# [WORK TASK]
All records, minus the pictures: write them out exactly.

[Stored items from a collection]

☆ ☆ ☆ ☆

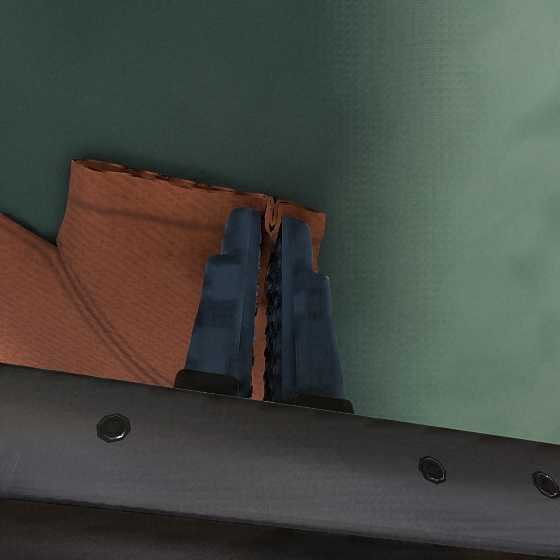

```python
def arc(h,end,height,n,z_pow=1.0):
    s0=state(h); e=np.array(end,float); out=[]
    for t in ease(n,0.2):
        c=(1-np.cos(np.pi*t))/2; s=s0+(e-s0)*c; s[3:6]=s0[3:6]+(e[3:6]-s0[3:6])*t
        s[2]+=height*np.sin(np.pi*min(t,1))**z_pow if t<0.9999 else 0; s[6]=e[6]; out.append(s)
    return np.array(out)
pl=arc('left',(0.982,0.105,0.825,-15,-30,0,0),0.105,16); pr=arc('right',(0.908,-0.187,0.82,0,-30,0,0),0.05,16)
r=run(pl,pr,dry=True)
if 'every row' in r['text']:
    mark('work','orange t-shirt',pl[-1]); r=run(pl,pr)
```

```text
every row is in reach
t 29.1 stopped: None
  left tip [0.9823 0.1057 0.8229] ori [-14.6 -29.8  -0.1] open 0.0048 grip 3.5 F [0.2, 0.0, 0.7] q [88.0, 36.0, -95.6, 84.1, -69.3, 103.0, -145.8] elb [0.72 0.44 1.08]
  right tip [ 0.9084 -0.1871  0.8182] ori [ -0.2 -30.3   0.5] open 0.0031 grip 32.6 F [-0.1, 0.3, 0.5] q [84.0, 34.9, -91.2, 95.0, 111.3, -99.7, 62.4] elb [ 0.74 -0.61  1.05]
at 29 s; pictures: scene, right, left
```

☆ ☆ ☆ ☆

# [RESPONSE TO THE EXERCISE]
```python
def arc(h,end,height,n,z_pow=1.0):
    s0=state(h); e=np.array(end,float); out=[]
    for t in ease(n,0.2):
        c=(1-np.cos(np.pi*t))/2; s=s0+(e-s0)*c; s[3:6]=s0[3:6]+(e[3:6]-s0[3:6])*t
        s[2]+=height*np.sin(np.pi*min(t,1))**z_pow if t<0.9999 else 0; s[6]=e[6]; out.append(s)
    return np.array(out)
pl=arc('left',(0.982,0.105,0.825,-15,-30,0,0),0.105,16); pr=arc('right',(0.908,-0.187,0.82,0,-30,0,0),0.05,16)
r=run(pl,pr,dry=True)
if 'every row' in r['text']:
    mark('work','orange t-shirt',pl[-1]); r=run(pl,pr)
```

```text
every row is in reach
t 29.1 stopped: None
  left tip [0.9823 0.1057 0.8229] ori [-14.6 -29.8  -0.1] open 0.0048 grip 3.5 F [0.2, 0.0, 0.7] q [88.0, 36.0, -95.6, 84.1, -69.3, 103.0, -145.8] elb [0.72 0.44 1.08]
  right tip [ 0.9084 -0.1871  0.8182] ori [ -0.2 -30.3   0.5] open 0.0031 grip 32.6 F [-0.1, 0.3, 0.5] q [84.0, 34.9, -91.2, 95.0, 111.3, -99.7, 62.4] elb [ 0.74 -0.61  1.05]
at 29 s; pictures: scene, right, left
```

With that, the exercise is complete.